Thursday, January 05, 2006

The Orthodoxy Test #5: The Gedolim

The Gedolim are

a) nearly perfect examples of pious devotion to God
b) holy men, but they have some faults
c) smart rabbis who know Torah but shouldn't be looked at for guidance in other things
d) well meaning scholars often out of their depth
e) crazy old rabbis
f) Leave this question out of my results


Obviously, it depends on whom one is defining as "the Gedolim." I assume that the test intends the connotation the word has in the idiom of the Slifkin debates, namely, the group that signed the ban on the three Slifkin books (see the posters accessible from http://zootorah.com/controversy for their identities), plus some others judged to be in league with them. As I wrote recently to a rabbi with whom I'm corresponding, I know these people not personally, but by reputation only.
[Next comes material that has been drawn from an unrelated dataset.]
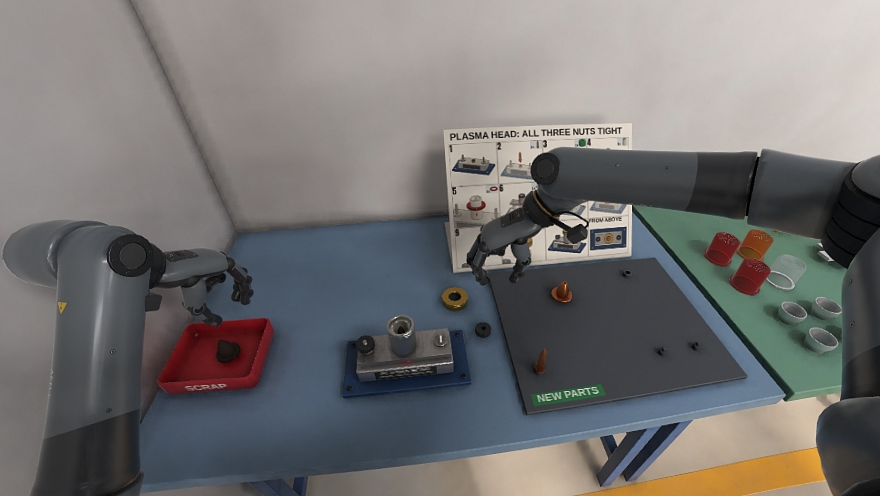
Their reputation, as it has reached me, corresponds pretty well to (b) and (c): they are holy men, they have faults (that's hardly surprising: I think Tanach tells us to expect that.... Oh, I forgot, we don't learn Tanach; but I'm sure it's in the Gemara anyway), they're smart rabbis who know Torah, and they're not necessarily experts on everything else (like Captain Salamander's example of home renovations). I chose (b), because I got the impression that (c) is intended to imply that these Gedolim are smart, but not necessarily wise or in other ways holy men - basically, just Torah academics. I think there's more to them than just brains and scholarship (many of them, anyway).